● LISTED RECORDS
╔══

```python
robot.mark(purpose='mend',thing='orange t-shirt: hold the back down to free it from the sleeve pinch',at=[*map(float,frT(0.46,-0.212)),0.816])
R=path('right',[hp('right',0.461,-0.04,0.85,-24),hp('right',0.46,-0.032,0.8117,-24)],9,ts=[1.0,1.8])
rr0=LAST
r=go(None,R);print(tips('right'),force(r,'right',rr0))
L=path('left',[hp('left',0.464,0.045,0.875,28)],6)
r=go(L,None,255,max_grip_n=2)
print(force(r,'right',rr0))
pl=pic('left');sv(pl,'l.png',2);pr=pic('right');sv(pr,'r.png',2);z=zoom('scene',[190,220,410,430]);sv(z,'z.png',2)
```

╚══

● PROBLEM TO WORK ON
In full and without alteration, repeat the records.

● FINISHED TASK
```python
robot.mark(purpose='mend',thing='orange t-shirt: hold the back down to free it from the sleeve pinch',at=[*map(float,frT(0.46,-0.212)),0.816])
R=path('right',[hp('right',0.461,-0.04,0.85,-24),hp('right',0.46,-0.032,0.8117,-24)],9,ts=[1.0,1.8])
rr0=LAST
r=go(None,R);print(tips('right'),force(r,'right',rr0))
L=path('left',[hp('left',0.464,0.045,0.875,28)],6)
r=go(L,None,255,max_grip_n=2)
print(force(r,'right',rr0))
pl=pic('left');sv(pl,'l.png',2);pr=pic('right');sv(pr,'r.png',2);z=zoom('scene',[190,220,410,430]);sv(z,'z.png',2)
```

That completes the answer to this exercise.